Two competing wants = hopefully a funny and juicy conflict.

This segues nicely into the next crucial part of a log-line

Antagonist/obstacles

Do not ever have a passive character to whom things just ‘happen’. This is a fault not just in the log-line but in the entire story concept. The character should be the engine of action in the story.

He or she does something, something happens, they react by doing something else, probably still oblivious to their fatal flaw.  Something else happens. And so on until the Protagonist learns a new behaviour – or not.

Make the conflict external, even if it is internal. Let the Antagonist take a shape of some kind.

The character’s flaw is exacerbated, rendered life-threatening, by the obstacles the Antagonist puts in his/her path.

Again life need not be interpreted literally. Death can occur even when all your bodily functions are still working. As anyone who has ever stood in line at the DMV knows.

Hence the conflict forms the dramatic through-line of the logline.

Subplots should not be mentioned.

2. The logline should indicate the set-up, set up the main conflict of Act 2, and hint at the problem that will be resolved by Act 3.

This is by far one of the most useful things I’ve learned from the resources on log-lines.

Let’s look at the Peeples logline again:

Sparks fly when Wade Walker crashes the Peeples annual reunion in the Hamptons to ask for their precious daughter Grace’s hand in marriage.

Let’s re-arrange it so it mimics the 3-act structure of the movie.

When Wade Walker crashes the Peeples annual reunion in the Hamptons, sparks fly when he asks for their precious daughter Grace’s hand in marriage.

It’s much less elegant and a little confusing, which is probably why they went with the previous structure.

Act 1 set-up: When Wade Walker crashes the Peeple’s annual reunion in the Hamptons….

The Hamptons = lots of money.

Wade Walker = probably not so much money.

The use of the word ‘crashes’ means that he’s not expected and probably, not welcome either. Conflict already built in.

Act 2:  ”…sparks fly when he asks for Grace…” This is the engine of conflict for the bulk of the movie.

Act 3:  How will we know whether Wade is a loser or a winner in this movie?

Answer: We’ll know if he’s allowed to marry Grace or not.

Once you have all these ducks in a row, you can fiddle around with them to make a cleaner prettier sentence.

3. What are the genre expectations based on this log-line?

The genre is one of the key aspects of marketing a movie and one of the first questions in a production executive’s mind when he views a coverage report.

A lot of dark comedy log-lines I wrote initially were misunderstood as thrillers.

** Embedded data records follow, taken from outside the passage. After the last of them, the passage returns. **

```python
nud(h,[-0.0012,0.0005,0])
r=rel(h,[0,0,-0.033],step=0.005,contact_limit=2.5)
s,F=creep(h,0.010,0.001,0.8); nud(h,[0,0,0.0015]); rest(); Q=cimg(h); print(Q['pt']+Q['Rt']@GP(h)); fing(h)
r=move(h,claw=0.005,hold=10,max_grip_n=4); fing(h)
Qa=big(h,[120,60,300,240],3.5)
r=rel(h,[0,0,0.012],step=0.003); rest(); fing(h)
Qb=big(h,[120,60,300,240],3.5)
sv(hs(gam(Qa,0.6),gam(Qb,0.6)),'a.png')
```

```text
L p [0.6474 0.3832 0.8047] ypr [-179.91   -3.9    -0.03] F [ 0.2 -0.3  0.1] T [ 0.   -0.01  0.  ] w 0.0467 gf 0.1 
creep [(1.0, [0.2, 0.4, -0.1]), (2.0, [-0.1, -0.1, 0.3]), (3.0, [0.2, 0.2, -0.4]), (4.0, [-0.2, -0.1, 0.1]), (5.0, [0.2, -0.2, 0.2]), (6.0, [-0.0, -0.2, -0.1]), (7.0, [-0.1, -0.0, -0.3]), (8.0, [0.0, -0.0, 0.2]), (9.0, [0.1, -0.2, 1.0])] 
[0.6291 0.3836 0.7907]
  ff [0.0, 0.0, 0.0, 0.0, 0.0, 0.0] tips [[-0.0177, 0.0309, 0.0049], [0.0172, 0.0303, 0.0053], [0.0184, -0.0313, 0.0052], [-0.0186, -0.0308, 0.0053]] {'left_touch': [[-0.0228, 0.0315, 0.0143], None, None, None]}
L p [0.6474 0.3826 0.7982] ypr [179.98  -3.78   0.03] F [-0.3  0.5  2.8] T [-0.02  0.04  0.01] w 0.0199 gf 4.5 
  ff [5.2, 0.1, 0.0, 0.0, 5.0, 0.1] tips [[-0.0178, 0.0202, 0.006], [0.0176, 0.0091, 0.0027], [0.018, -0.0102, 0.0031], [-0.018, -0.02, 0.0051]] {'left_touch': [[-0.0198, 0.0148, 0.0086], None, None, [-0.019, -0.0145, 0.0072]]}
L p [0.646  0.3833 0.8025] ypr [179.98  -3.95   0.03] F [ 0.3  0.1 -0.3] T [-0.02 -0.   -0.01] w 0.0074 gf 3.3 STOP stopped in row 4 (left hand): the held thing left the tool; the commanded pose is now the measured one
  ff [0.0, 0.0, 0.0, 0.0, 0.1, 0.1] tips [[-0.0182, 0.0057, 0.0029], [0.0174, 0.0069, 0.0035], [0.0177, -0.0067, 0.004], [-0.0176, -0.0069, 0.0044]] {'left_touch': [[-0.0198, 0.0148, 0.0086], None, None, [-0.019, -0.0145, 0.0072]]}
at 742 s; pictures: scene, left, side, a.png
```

I’ve found using ‘funny’ words and an ‘ironic’ tone might help.

Yep, I’m still researching this one, mostly in the comedy genre, because that’s my jam. Will let you know.

4. You can diagnose a lot of script problems at the logline stage alone. 

It’s amazing what an incredible diagnostic tool a log-line is.

In the forums on the Black Board, I’ve been alerted to lackluster antagonists and protagonists, a lack of a clear goal, and various other more secondary, but still very important considerations.

Such as there are too many weird things going on (sci-fi).

The device that connects everything together just isn’t working (sci-fi again).

And various other common-sense questions that don’t arise when you think you’ve discovered a brilliant concept.

For example, in Harry Potter, why didn’t they use the Time Turner and just jolly well  go back in time and kill Voldemort?

5. Slice-of-life log-lines operate according to different rules.

Slice-of-life movies do not translate their internal goals into external goals.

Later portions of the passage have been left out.